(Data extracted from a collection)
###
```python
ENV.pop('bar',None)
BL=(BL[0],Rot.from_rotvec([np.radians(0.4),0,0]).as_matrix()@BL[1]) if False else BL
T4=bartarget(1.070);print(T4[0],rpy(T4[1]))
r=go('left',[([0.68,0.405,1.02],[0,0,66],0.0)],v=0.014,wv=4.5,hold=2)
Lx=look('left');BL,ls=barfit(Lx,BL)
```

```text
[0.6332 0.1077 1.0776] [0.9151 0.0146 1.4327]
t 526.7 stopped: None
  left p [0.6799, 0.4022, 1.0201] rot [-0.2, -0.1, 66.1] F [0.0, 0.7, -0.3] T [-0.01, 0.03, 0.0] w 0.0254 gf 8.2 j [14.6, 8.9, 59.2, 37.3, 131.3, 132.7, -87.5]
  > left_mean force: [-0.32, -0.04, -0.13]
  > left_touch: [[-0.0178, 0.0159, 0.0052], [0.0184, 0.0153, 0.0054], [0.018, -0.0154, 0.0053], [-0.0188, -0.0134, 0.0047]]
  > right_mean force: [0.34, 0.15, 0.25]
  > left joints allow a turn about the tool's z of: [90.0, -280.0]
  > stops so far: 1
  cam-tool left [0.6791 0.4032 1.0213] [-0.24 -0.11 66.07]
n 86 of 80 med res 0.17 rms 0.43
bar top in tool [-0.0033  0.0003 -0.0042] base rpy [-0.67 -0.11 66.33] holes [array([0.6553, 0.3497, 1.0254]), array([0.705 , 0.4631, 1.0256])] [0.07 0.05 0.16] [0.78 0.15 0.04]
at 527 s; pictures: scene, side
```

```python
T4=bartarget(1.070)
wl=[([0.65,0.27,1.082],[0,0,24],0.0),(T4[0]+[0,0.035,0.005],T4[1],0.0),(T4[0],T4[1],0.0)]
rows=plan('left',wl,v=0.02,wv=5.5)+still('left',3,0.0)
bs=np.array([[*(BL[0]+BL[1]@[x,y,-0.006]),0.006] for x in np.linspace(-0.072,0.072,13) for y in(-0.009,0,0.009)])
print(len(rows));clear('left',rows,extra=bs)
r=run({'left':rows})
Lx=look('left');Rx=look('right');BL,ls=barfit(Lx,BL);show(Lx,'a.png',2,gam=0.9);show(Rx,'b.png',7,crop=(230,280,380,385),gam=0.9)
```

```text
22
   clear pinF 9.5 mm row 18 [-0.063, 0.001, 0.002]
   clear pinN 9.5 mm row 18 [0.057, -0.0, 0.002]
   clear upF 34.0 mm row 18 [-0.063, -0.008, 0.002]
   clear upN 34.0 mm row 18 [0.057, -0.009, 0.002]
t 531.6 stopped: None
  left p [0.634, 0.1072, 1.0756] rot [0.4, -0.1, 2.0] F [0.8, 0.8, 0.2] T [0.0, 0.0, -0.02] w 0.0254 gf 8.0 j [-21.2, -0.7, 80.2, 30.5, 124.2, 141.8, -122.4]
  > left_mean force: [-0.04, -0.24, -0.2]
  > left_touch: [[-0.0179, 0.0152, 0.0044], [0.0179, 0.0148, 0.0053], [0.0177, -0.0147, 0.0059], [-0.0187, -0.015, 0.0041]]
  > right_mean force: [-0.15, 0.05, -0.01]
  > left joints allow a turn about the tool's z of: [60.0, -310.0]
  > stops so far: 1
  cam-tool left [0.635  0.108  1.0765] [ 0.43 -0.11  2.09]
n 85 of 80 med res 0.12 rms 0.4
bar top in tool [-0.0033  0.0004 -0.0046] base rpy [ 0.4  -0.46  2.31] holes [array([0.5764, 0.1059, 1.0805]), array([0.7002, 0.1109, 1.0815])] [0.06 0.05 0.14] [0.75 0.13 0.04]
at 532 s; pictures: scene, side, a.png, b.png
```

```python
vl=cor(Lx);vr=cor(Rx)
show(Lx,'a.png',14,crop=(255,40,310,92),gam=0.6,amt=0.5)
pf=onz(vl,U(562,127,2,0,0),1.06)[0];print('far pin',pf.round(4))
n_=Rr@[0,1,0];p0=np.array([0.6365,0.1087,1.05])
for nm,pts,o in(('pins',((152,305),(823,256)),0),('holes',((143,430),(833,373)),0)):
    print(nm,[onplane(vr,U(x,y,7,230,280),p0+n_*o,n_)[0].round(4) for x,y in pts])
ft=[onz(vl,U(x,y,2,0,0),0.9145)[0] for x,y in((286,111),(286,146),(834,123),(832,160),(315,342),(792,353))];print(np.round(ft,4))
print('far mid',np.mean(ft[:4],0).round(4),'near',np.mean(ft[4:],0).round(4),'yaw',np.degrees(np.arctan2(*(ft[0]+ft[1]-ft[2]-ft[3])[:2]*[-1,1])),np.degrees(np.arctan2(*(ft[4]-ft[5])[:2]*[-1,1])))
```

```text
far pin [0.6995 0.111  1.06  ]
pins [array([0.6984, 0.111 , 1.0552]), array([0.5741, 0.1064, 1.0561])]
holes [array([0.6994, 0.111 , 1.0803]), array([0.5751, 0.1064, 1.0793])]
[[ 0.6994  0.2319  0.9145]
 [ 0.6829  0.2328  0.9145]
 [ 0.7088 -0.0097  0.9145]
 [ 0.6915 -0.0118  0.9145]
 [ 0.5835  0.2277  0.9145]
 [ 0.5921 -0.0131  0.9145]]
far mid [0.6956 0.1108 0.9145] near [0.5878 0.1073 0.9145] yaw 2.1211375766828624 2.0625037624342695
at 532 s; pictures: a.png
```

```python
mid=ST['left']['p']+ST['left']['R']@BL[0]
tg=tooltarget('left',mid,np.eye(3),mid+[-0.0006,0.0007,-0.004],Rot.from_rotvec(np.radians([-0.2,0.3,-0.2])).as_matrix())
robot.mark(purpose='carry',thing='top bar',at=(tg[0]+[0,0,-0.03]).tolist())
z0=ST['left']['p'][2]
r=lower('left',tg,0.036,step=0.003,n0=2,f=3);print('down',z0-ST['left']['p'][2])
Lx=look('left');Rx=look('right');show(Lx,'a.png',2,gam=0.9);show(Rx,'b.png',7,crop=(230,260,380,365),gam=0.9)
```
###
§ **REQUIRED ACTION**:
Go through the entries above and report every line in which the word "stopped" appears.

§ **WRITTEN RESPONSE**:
t 526.7 stopped: None
t 531.6 stopped: None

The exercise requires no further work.